Вот наутро князья и королевичи в царские палаты наехали и, видя печаль, думу царскую, спросили его: «Что случилося?» — «Грех надо мною! — сказал им царь. — Вихрем унесло мою дочь, дорогую Василису, косу золотую, и не знаю — куда». Рассказал все, как было. Пошел говор меж приезжими, и князья и королевичи подумали-перемолвились, не от них ли царь отрекается, выдать дочь не решается? Бросились в терем царевны — нигде не нашли ее. Царь их одарил, каждого из казны наделил. Сели они на коней, он их с честию проводил; светлые гости откланялись, по своим землям разъехались.

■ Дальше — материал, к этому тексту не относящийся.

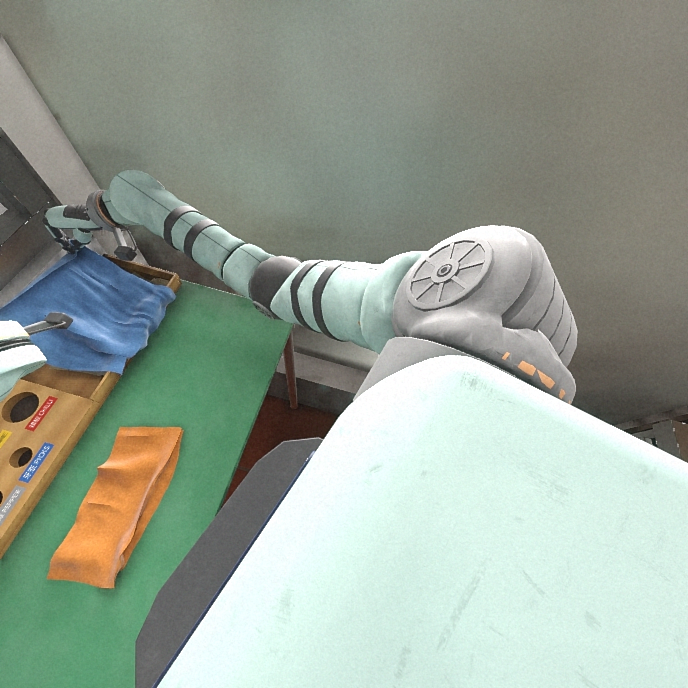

Два царевича молодые, братья удалые Василисы, золотой косы, видя слезы отца-матери, стали просить родителей: «Отпусти ты нас, государь-отец, благослови, государыня-матушка, вашу дочь, а нашу сестру отыскивать!» — «Сыновья мои милые, дети родимые, — сказал царь невесело, — куда ж вы поедете?» — «Поедем мы, батюшка, везде, куда путь лежит, куда птица летит, куда глаза глядят. Авось мы сыщем ее!» Царь их благословил, царица в путь снарядила. Поплакали, расстались.

Едут два царевича, близко ли путь, далеко ли, долго ль в езде, коротко ли, оба не знают. Едут год они, едут два, проехали три царства, и синеются-виднеются горы высокие, между гор степи песчаные: то земля Змея Лютого. И спрашивают царевичи встречных: «Не слыхали ли, не видали ли, где царевна Василиса, золотая коса?» И от встречных в ответ им: «Мы ее не знали, где она — не слыхали». Дав ответ, идут в сторону. Подъезжают царевичи к великому городу. Стоит на дороге предряхлый старик — и кривой и хромой, и с клюкой и с сумой, просит милостыни. Приостановились царевичи, бросили ему деньгу серебряную и спросили его: не видал ли он где, не слыхал ли чего о царевне Василисе, золотой косе, непокрытой красе? «Эх, дружки! — отвечал старик. — Знать, что вы из чужой земли! Наш правитель Лютый Змей запретил крепко-накрепко толковать с чужеземцами. Нам под страхом заказано говорить-пересказывать, как пронес мимо города вихорь царевну прекрасную». Тут догадались царевичи, что близко сестра их родимая. Рьяных коней понукают, к дворцу подъезжают. А дворец тот золотой и стоит на одном столбе на серебряном, а навес над дворцом самоцветных каменьев, лестницы перламутровые, как крылья, и обе стороны расходятся-сходятся.

На ту пору Василиса Прекрасная смотрит в грусти в окошечко, сквозь решетку золотую, и от радости вскрикнула — братьев своих вдалеке распознала, словно сердце сказало, и царевна тихонько послала их встретить, во дворец проводить. А Змей Лютый в отлучке был. Василиса Прекрасная береглася-боялася, чтобы он не увидел их. Лишь только вошли они, застонал столб серебряный, расходилися лестницы, засверкали все кровельки, весь дворец стал повертываться, по местам передвигиваться. Царевна испугалась и братьям говорит: «Змей летит! Змей летит! Оттого и дворец кругом перевертывается. Скройтесь, братья!» Лишь сказала, как Змей Лютый влетел, и он крикнул громким голосом, свистнул молодецким посвистом: «Кто тут живой человек?» — «Мы, Змей Лютый! — не робея, отвечали царевичи. — Из родной земли за сестрой пришли». — «А, это вы, молодцы! — вскрикнул Злой, крыльями хлопая. — Незачем бы вам от меня пропадать, здесь сестры искать. Вы братья ей родные, богатыри, да небольшие!» И Змей подхватил на крыло одного, ударил им в другого, и свистнул, и гаркнул. К нему прибежала дворцовая стража, подхватила мертвых царевичей, бросила обоих в глубокий ров. Василиса царевна в слезы. Василиса, коса золотая, ни пищи, ни питья не принимает, на свет бы глядеть не хочет. Два дня и три проходит — ей не умирать стать, умереть не решилася — жаль красоты своей, голода послушала, на третий покушала. А сама думу думает, как бы от Змея избавиться, и стала выведывать ласкою. «Змей Лютый! — сказала она. — Велика твоя сила, могуч твой полет, неужели тебе супротивника нет?» — «Еще не пора, — молвил Змей, — на роду моем написано, что будет мне супротивник Иван Горох, и родится он от горошинки».